There is a collection of parameters that are used by the deployment script that determine properties like resource location, pricing tiers, and naming. If you wish to modify any of these parameters you can edit the values in parameters.json.

NOTE: In order to support the number of virtual devices required for the demo in the Kubernetes cluster, it will deploy 3 nodes. Please be aware that this can be a large cost.

The Resource Group should look like this:

Note: Due the amount of resources of this demo the consumption of Azure is around $200 approximately per month with three nodes on the AKS cluster. Depending on the Azure region with the default paramenters.

Demo Provisioning Info

This demo only creates active devices in 1 hotel (SmartHotel360 -> SH360 Elite 1) to reduce the deployment time as well as cost in Azure.

If you want to have devices active in every hotel you will need to add the following parameters when executing the deployment script:

• {digitalTwinsProvisioningTemplateFilePath}: This should be set to "DigitalTwinsProvisioning-Full/SmartHotel_Site_Provisioning.yaml"
  • This template ensures that the Digital Twins provisioning and the IoT Hub device creation have devices in every single room.
• {numberOfAksNodes}: This should be set to 10
  • The number of virtual devices running in the kubernetes cluster increases by 4 times for the full data, and therefore the number of nodes running all those pods needs to increase.

NOTE: The full deployment can take well over an hour.

Making Digital Twins Provisioning Changes

If you choose to modify any of the provisioning by increasing the number of rooms that are included in a floor, a new floorplan (found in /Source/ARM/Images/floorplans) file will be required. Otherwise any new rooms will most likely not be displayed or accessible in the floorplan view. Make sure to mimic the svg structure and id naming to ensure the website functions properly.

User Settings

When the deployment script is complete, it will output a userSettings.json file with information needed for the rest of the deployment.

{
    "tenantId": "{tenant id}",
    "clientId": "{client id}",
    "aadReplyUrl": "{facility management web reply uri for ADAL}",
    "digitalTwinsManagementEndpoint": "{digital twins management endpoint}",
    "digitalTwinsManagementApiEndpoint": "{digital twins management api endpoint}",
    "facilityManagementWebsiteUri": "url to the facility management website",
    "facilityManagementApiUri": "{facility management api}",
    "facilityManagementApiEndpoint": "{facility management api endpoint}",
    "storageConnectionString": "{connection string to azure storage account}",
    "eventHubConsumerConnectionString": "{consumer connection string to the event hub}",
    "iotHubConnectionString": "{connection string to the iot hub}",
    "cosmosDbConnectionString": "{connection string to the cosmos db}",
    "azureMapsKey": "{auth key to connect to the Azure Maps resource}",
    "roomDevicesApiEndpoint": "{room devices api endpoint - needed for running the Xamarin Mobile Clients}",
    "demoRoomSpaceId": "{space id of the room needed for running demos using the Xamarin Mobile Clients}",
    "demoRoomKubernetesDeployment": "{name of the demo room kubernetes deployment}",
    "deviceRelayFunctionEndpoint": "{uri of the device azure function}",
    "deviceRelayFunctionKey": "{default key of the device azure function}"
}

NOTE: If you are going to run the IoT Demo for the Xamarin Mobile Apps, then you will need the roomDevicesApiEndpoint and mobileRoomSpaceId values from the userSettings.json file.

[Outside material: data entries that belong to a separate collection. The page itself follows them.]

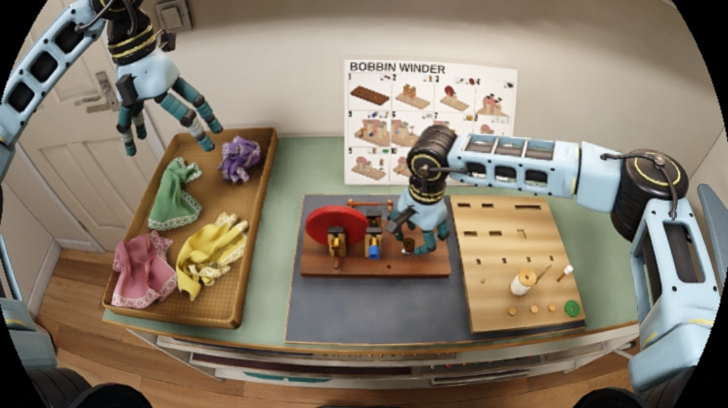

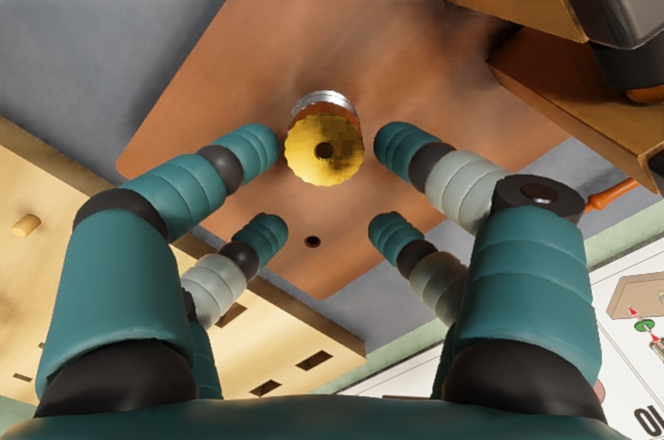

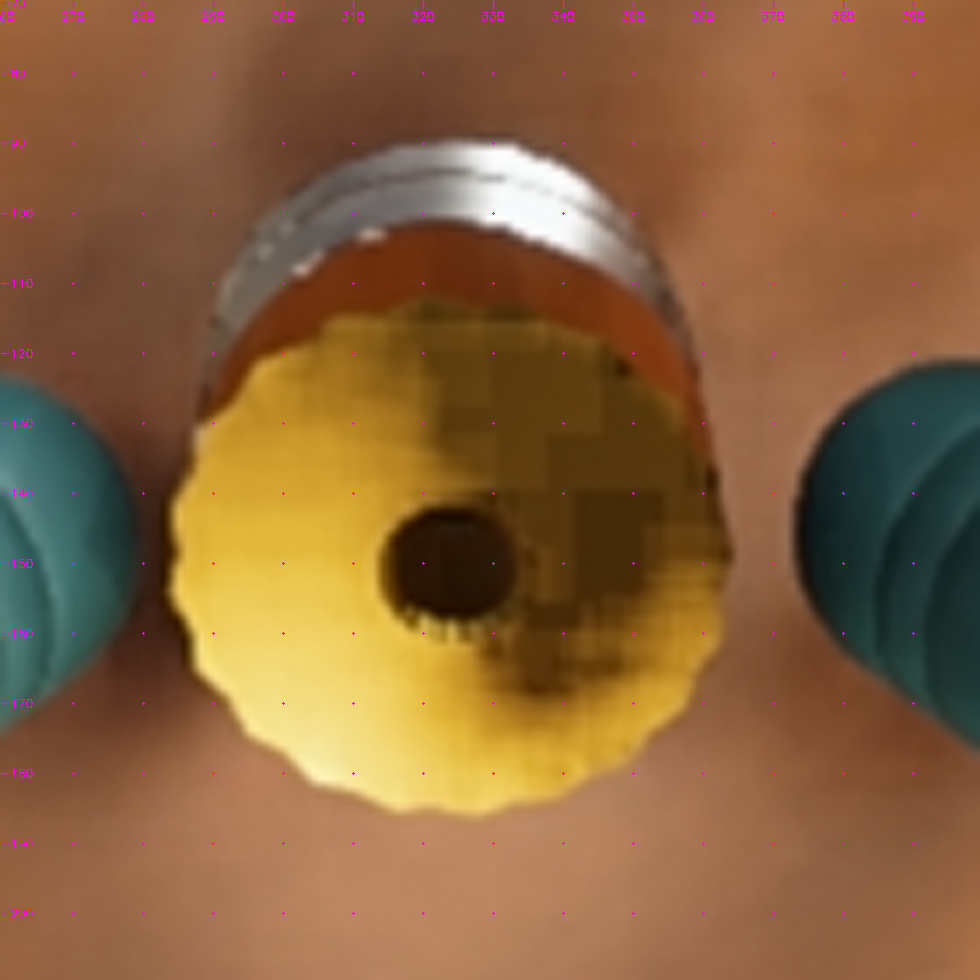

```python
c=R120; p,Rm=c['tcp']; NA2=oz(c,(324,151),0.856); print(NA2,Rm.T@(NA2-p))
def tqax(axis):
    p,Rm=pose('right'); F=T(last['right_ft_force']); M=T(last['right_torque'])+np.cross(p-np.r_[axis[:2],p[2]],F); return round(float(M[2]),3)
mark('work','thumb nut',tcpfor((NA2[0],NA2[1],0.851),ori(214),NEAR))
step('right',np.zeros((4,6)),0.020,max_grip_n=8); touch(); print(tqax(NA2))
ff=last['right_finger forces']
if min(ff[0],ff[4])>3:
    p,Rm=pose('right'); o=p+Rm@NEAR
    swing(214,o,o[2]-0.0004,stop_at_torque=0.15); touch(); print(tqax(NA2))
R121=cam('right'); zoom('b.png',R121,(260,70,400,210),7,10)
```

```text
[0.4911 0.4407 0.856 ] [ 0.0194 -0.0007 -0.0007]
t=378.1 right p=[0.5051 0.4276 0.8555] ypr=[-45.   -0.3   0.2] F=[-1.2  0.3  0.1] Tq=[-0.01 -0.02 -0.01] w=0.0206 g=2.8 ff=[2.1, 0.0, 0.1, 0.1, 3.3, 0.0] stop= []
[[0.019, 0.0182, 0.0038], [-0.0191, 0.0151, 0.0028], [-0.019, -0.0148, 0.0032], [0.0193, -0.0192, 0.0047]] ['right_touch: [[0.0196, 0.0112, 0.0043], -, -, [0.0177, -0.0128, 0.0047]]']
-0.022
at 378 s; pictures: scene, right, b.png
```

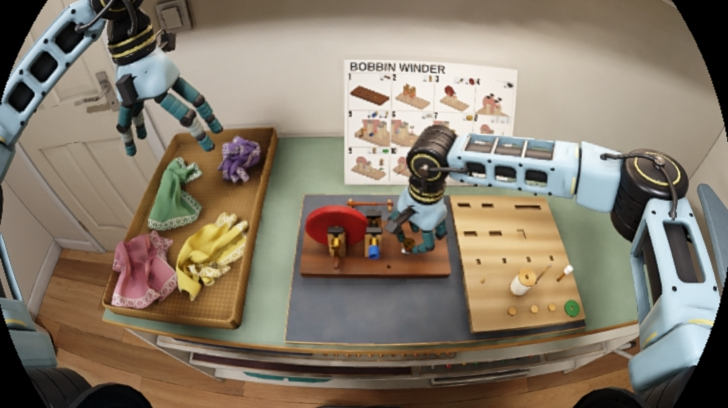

IMPORTANT: Anytime you re-run deploy.ps1, make sure to revert the following files first, otherwise they will not be updated properly:

• Source/Backend/SmartHotel.PhysicalDevices/SmartHotel.PhysicalDevices.MXChip/Device/config.h
• Source/FacilityManagementWebsite/SmartHotel.FacilityManagementWeb/SmartHotel.FacilityManagementWeb/ClientApp/src/environments/environment.ts
• Source/FacilityManagementWebsite/SmartHotel.FacilityManagementWeb/SmartHotel.FacilityManagementWeb/ClientApp/src/environments/environment.prod.ts

Add Time Series Insights Data Access Policy

You will need to give the Azure AD Application you created earlier access to the Time Series Insights environment for the charts to work.

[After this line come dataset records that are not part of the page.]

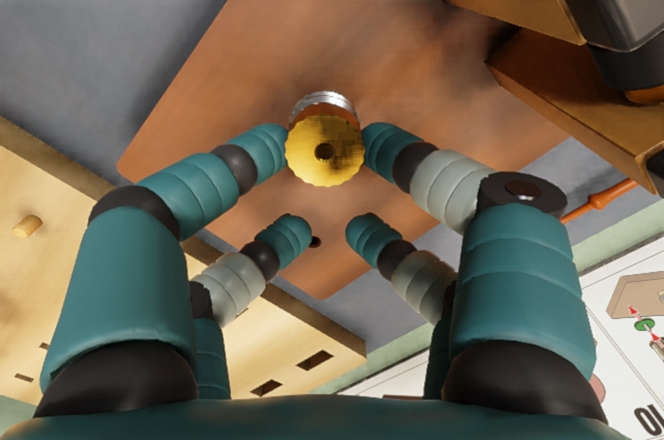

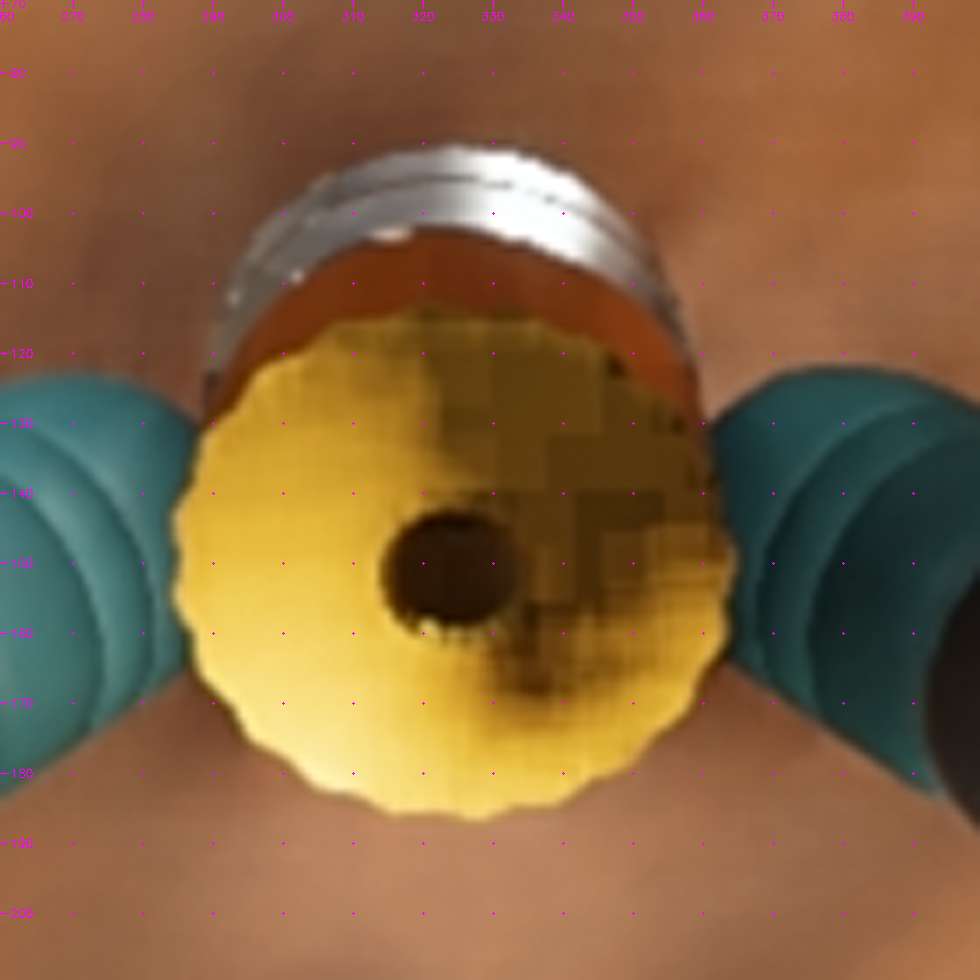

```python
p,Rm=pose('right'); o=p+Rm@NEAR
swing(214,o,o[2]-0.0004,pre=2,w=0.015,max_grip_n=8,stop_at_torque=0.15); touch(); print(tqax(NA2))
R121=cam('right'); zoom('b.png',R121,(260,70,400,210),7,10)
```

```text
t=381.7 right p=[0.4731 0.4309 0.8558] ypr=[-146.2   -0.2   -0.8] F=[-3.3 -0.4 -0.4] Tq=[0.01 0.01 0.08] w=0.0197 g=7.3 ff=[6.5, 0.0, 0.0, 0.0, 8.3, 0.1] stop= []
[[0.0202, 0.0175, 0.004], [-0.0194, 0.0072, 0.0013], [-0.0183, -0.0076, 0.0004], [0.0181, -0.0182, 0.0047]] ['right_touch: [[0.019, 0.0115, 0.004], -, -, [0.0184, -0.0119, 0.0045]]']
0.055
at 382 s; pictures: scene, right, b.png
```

1. Upon completion of the deployment, navigate to the Time Series Insights environment that was created in the portal. It's name should be something like: sh360iot-Tsi-*.
2. Select Data Access Policies from the left side menu.
3. Click Add from the top left
4. Under Select user enter the clientId value from the userSettings.json file from the User Settings into the search box, and then choose the AD Application when it shows up.
5. Under Select role check Reader AND Contributor
6. Click OK

At the writing of this we were unable to get the ARM template deployment to create this data access policy successfully, thus requiring the manual step.

Success!

To verify that everything is working correctly, open up the facilityManagementWebsiteUri (from the userSettings.json in the browser and log in with one of the two users created during the provisioning steps.

Changing the Chart timerange in the Facility Management Website

By default, the chart in the website will show data for the last day. If you wish to see more days back from today, you can update the Application Settings to have an additional field (tsiHowManyDays) and enter an integer greater than 1.

• Keep in mind that the more days you show, the more information will be shown on the map and the worse it may look.

Running Locally (OPTIONAL)

Portions of this demo can be run locally. In order to do so, you still must complete the Setup section. Once you have completed the provisioning, you can follow these steps to configure, build, and deploy the resource locally.

Azure Function

The Sensor Data function can run locally in Visual Studio. However, in order to avoid conflicts, you must first disable the Azure Function that was created during Setup.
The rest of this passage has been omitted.